Bis Ende vergangenen Jahres galt der konventionelle Risikostrukturausgleich. Er berücksichtigte unterschiedliches Einkommen, unterschiedliche Geschlechter- und Altersverteilung sowie verschiedene Ausmaße beitragsfrei mitversicherter Familienangehöriger. Vor allem aber: Der alte RSA wurde im Nachhinein ausgerechnet und abgewickelt.

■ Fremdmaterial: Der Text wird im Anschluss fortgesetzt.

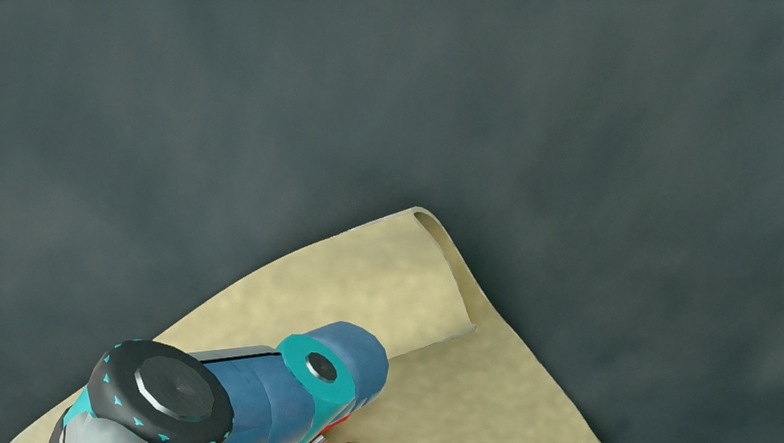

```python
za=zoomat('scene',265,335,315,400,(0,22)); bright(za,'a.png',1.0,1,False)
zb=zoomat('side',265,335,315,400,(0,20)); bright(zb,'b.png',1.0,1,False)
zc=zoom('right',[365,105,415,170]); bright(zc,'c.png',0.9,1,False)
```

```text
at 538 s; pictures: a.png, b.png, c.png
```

Neu ist nun, dass der RSA und das Ausmaß an Umverteilung prospektiv ermittelt werden - die Krankenkassen also aufgrund der Mitteilung ihrer kassenspezifischen Zuweisungen auch Planungssicherheit haben. Und hier fließen ihnen aktuelle staatliche Stützungsleistungen auch wirklich bedarfsgerecht zu. Das ist ein beachtlicher Vorteil des des neuen Risikostrukturausgleichs.

Gleichwohl behagt dieser neue Ausgleich nicht allen Politikern. Vor allem im Süden der Republik hätte man gern eine Revision, denn der hundertprozentige Finanzkraftausgleich führt dazu, das Mittel aus dem wohlhabenden Bayern und Baden-Württemberg in den ärmeren Nordosten der Republik fließt. Die Regionalisierung des RSA steht zwar nicht im Koalitionsvertrag - aber sobald Finanzreformen auf die Agenda kommen, werden Seehofer und die CSU vehement ihre Regionalinteressen geltend machen.

Manipulationsversuche flogen rasch auf

Der Koalitionsvertrag zielt allerdings darauf ab, den Morbi-RSA auf das notwendige Maß zu reduzieren, zu vereinfachen und unbürokratisch zu gestalten. Weniger als 25 qualifizierte Mitarbeiter im Bundesversicherungsamt managen den RSA - ist das überbordende Bürokratie? Sollen weniger Krankheiten (als die derzeit 80) im RSA berücksichtigt werden? Steigert das vielleicht doch wieder der Anreiz zur Risikoselektion? Oder müsste der RSA eher weiter verfeinert werden? Zweifellos: Es hat Versuche von Krankenkassen gegeben, Ärzte zum Nachkodieren oder gar zum Upcoding zu bewegen. Manipulationsversuche wurden rasch publik. Man wird genau hinschauen müssen, ob und in welchem Umfang das neue RSA-System Fehlanreize setzt und welche Instrumente gegen illegale Manipulationen wirksam sind.